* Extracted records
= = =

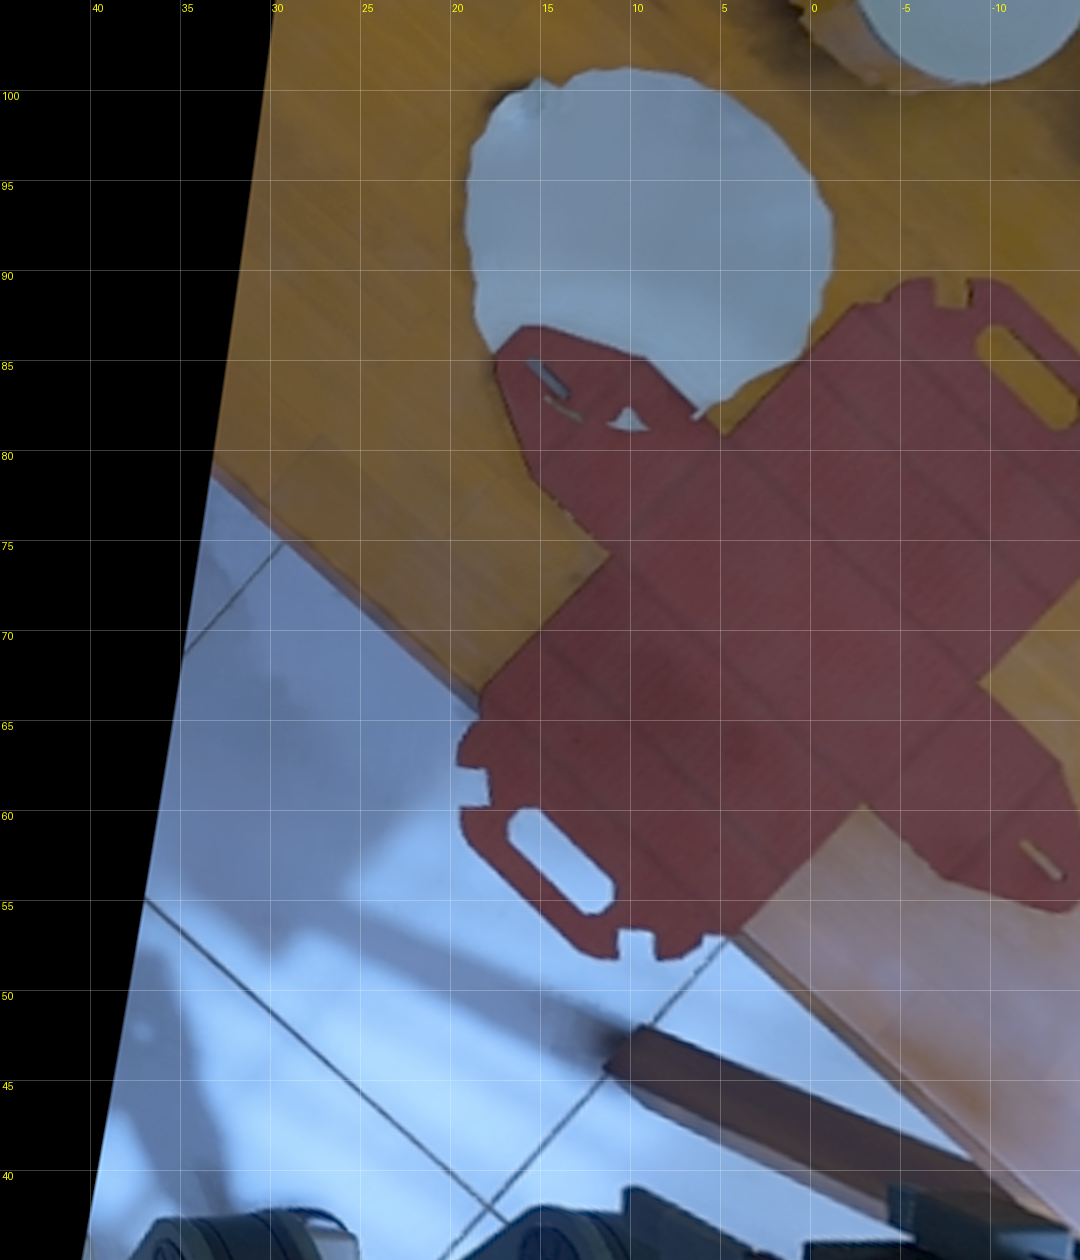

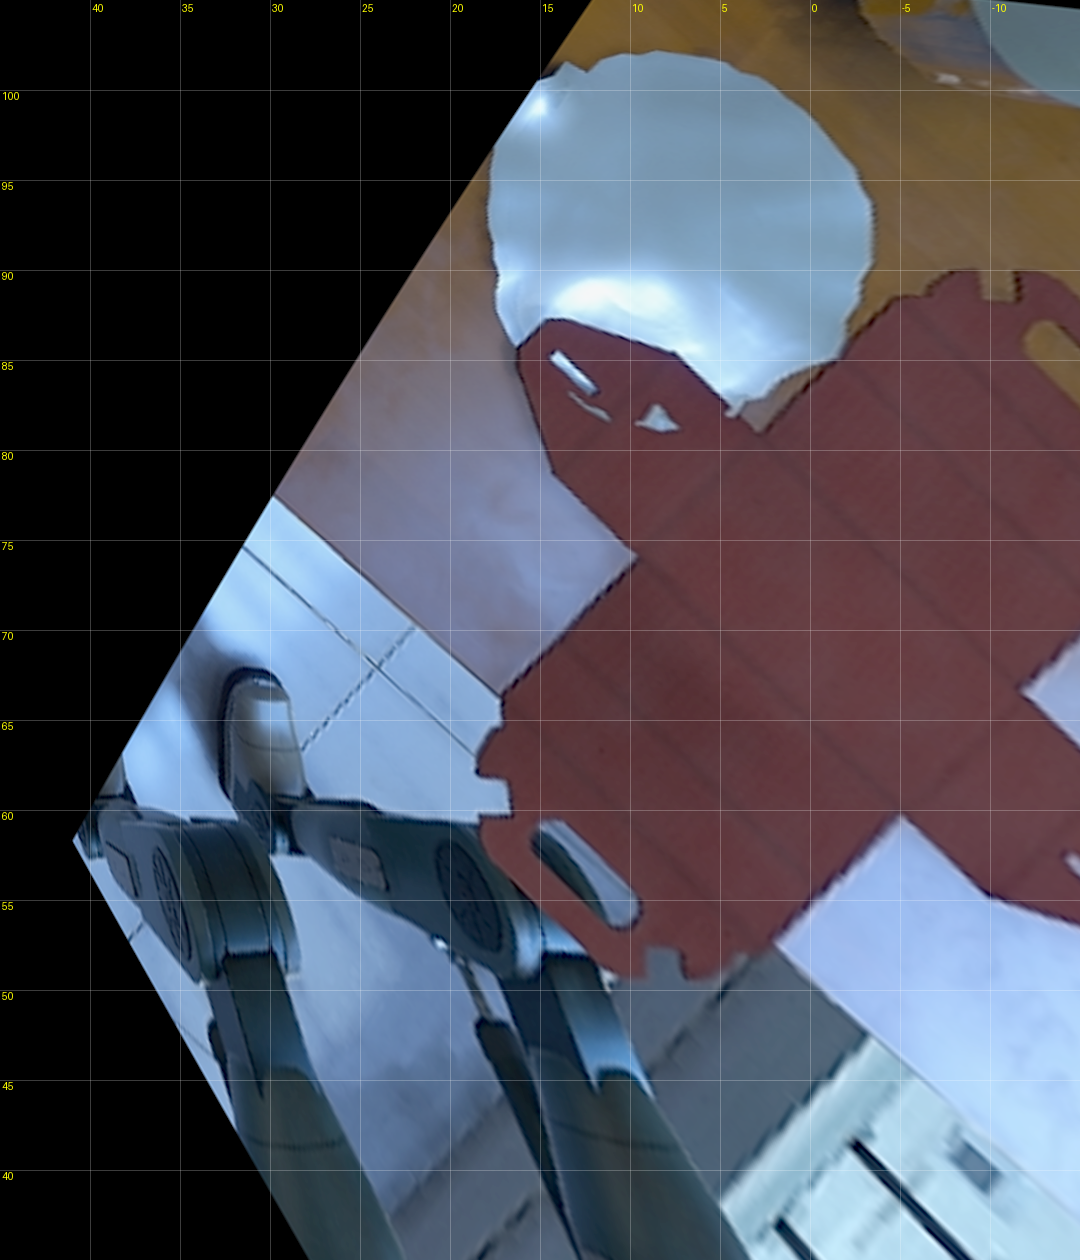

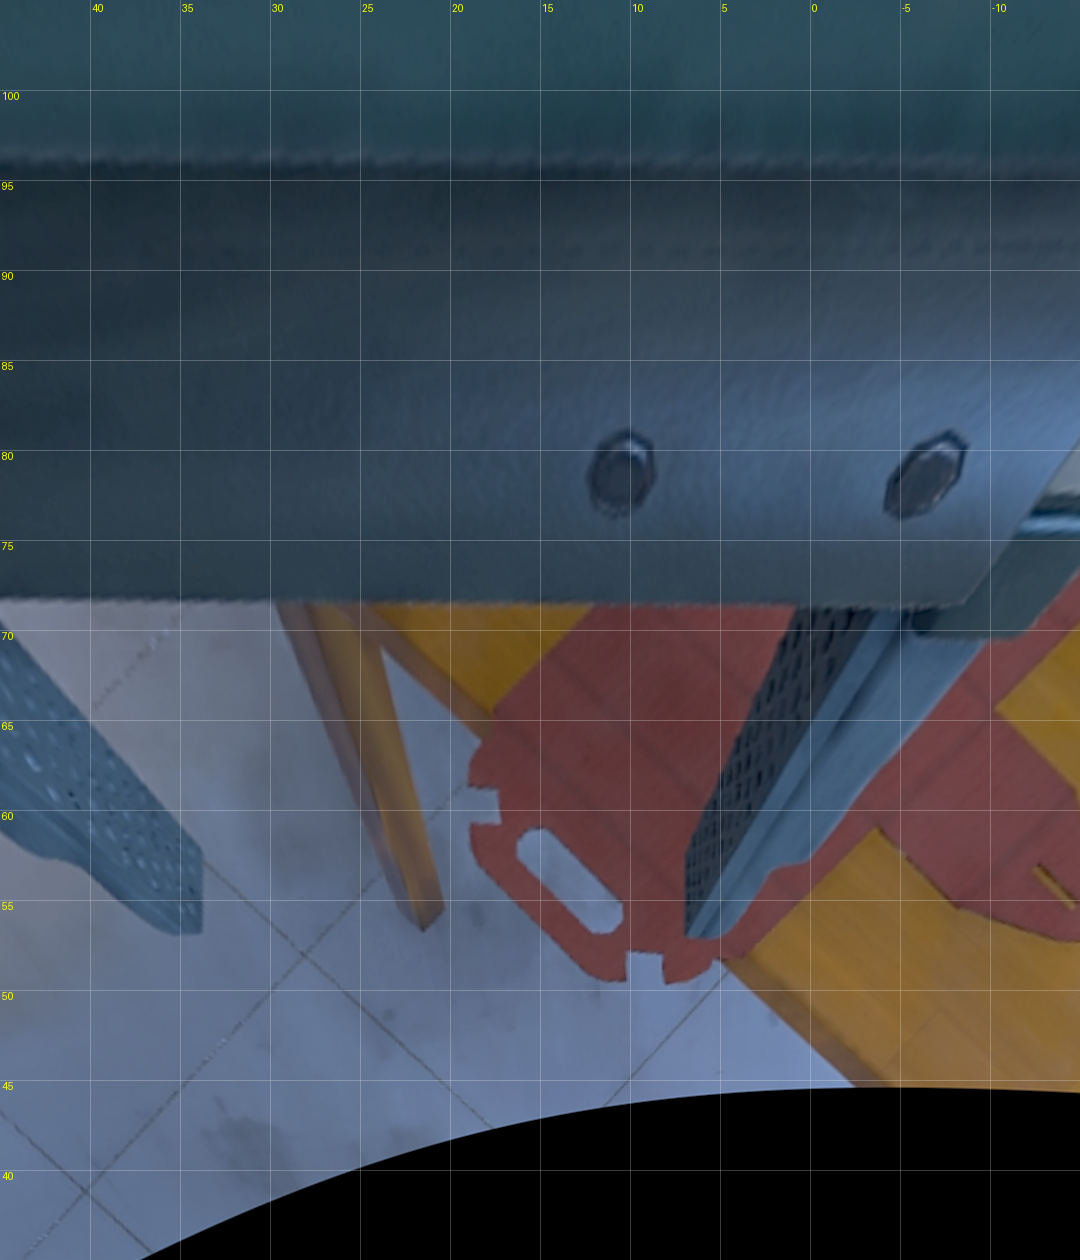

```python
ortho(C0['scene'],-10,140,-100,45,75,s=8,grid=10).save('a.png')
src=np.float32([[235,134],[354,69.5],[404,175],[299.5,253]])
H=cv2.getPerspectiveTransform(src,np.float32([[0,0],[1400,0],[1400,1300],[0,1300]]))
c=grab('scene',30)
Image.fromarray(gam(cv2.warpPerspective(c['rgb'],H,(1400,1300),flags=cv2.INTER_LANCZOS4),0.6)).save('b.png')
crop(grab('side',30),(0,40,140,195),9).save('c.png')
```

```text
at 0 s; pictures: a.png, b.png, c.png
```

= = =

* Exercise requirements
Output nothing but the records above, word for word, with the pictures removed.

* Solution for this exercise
```python
ortho(C0['scene'],-10,140,-100,45,75,s=8,grid=10).save('a.png')
src=np.float32([[235,134],[354,69.5],[404,175],[299.5,253]])
H=cv2.getPerspectiveTransform(src,np.float32([[0,0],[1400,0],[1400,1300],[0,1300]]))
c=grab('scene',30)
Image.fromarray(gam(cv2.warpPerspective(c['rgb'],H,(1400,1300),flags=cv2.INTER_LANCZOS4),0.6)).save('b.png')
crop(grab('side',30),(0,40,140,195),9).save('c.png')
```

```text
at 0 s; pictures: a.png, b.png, c.png
```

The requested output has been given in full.